Background information
- Born: 1 October 1956 (age 69) Ystad, Scania, Sweden
- Occupations: Singer-songwriter, record producer, musician
- Instruments: Guitar, piano, vocals
- Years active: 1975–present
- Website: Official website

= Michael Saxell =

Musical artist (born 1956)

Michael Saxell (born 1 October 1956) is a Swedish singer-songwriter, composer, lyricist, multi-instrumentalist and producer. He was born in Helsingborg, Sweden but has spent many years on the Canadian west coast. He composed music for the Colin Nutley movie Änglagård – andra sommaren and for the soundtrack of Blådårar.

==Career==
Saxell co-wrote the Swedish No. 1 hit song "If I Were Sorry", the Swedish Song of the Year Grammy Winner 2017 and winner of Melodifestivalen 2016 In March 2021, it had received more than 94 million Spotify plays and is certified seven x platinum status in Sweden, twice platinum in Poland, gold status in Germany and Austria. The song placed fifth in the Eurovision Song Contest finals in 2016.

He is co-writer of the Swedish No. 1 hit song "Johnny G (The Guidetti Song)", performed by artist Badpojken, the artists' collective Michael Saxell, Fredrik Andersson and Ingvar Irhagen. The song was released mid July 2015 and achieved Swedish quadruple-platinum status within 12 months of its release and has, as of March 2021, reached over 45 million plays on Spotify. Vocalist on "Johnny G" is Frida Green.

Saxell is co-writer with Craig Jacks on "Back Of A Map Of The Moon", which is included on Terry Jacks Greatest Hits 2015 release ...Starfish on the Beach – The Terry Jacks Collection.

Saxell grew up in the southern Swedish town of Malmö and currently resides on Österlen in Scania. He has written words and music to Scanian classics "Om himlen och Österlen" and "När en flicka talar skånska". More than 300 of his songs are recorded by other artists. Saxell has earned 24 gold, 11 platinum and 8 multi platinum Scandinavian records.

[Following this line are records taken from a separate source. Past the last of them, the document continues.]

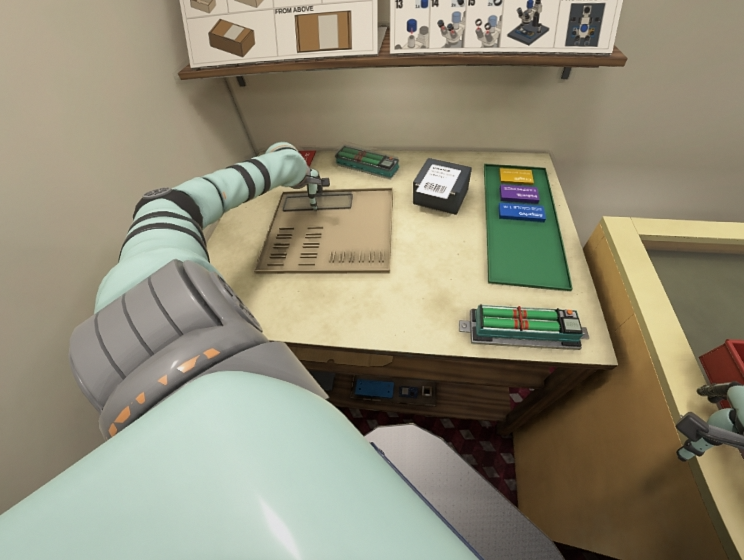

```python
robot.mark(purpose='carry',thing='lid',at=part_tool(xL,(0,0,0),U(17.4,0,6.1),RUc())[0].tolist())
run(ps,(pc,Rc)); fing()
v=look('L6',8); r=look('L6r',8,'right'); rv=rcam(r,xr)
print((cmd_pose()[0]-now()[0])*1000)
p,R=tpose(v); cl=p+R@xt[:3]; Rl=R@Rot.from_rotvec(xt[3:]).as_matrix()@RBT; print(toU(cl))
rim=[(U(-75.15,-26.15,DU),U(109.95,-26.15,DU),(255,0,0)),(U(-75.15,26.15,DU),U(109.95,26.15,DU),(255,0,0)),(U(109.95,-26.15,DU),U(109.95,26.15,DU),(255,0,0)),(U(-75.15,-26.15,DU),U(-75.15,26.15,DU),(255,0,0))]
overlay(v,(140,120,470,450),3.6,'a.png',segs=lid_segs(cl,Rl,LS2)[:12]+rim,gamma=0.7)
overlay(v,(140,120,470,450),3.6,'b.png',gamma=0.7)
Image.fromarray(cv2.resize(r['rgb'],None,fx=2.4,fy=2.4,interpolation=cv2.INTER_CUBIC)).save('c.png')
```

He received the prestigious SKAP (Swedish Composers of Popular Music) Stipendium award, honoring the memory of the Swedish songwriter and composer Evert Taube at an awards ceremony conducted at The Nordic Museum in Stockholm in May 2010.

Saxell performed on a tour of Estonia in May 2005 along with 2011 Nobel Prize in Literature winner Tomas Tranströmer, Jacques Werup, Eva Runefelt and others.

Saxell is featured as lead singer and co-writer of two songs with Keith Reid on the 2008 international release of the Procol Harum lyricist's album The Keith Reid Project – The Common Thread along with John Waite, Chris Thompson, Southside Johnny, Steve Booker, Terry Reid, Chaz Jankel and Bernie Shanahan.

Saxell composed the Lithuanian Grammy winning song of the year "Yra kaip yra" for the artist Mia in 2007 along with co-writers Christian Svensson and Sandra diAmante. The song was also the most played pop song on Lithuanian pop radio in 2007.

He is co-writer with Randy Bachman on the song "Repo Man" on Bachman & Turner, formerly of Bachman–Turner Overdrive, September 2010 worldwide album release.

Saxell produced and wrote songs for Swedish singer Lill Lindfors' 2005 EMI album release Här är den sköna sommar, which peaked at number 12 on the Swedish Best Selling albums chart.

He was warm-up act for Jeff Beck on his 1980 Canada tour.

Saxell's co-writing partners include Randy Bachman, Eric Bazilian, Douglas Carr, Randy Goodrum, Maurizio Fabrizio, Tim Krekel, Dickey Lee, Agi Lindroth, Christoffer Lundquist, Peter McCann, Cris Moore, Craig Northey, Keith Reid, Steve Porcaro, Mikael Rickfors, Christian Svensson, Jacques Werup, and many others.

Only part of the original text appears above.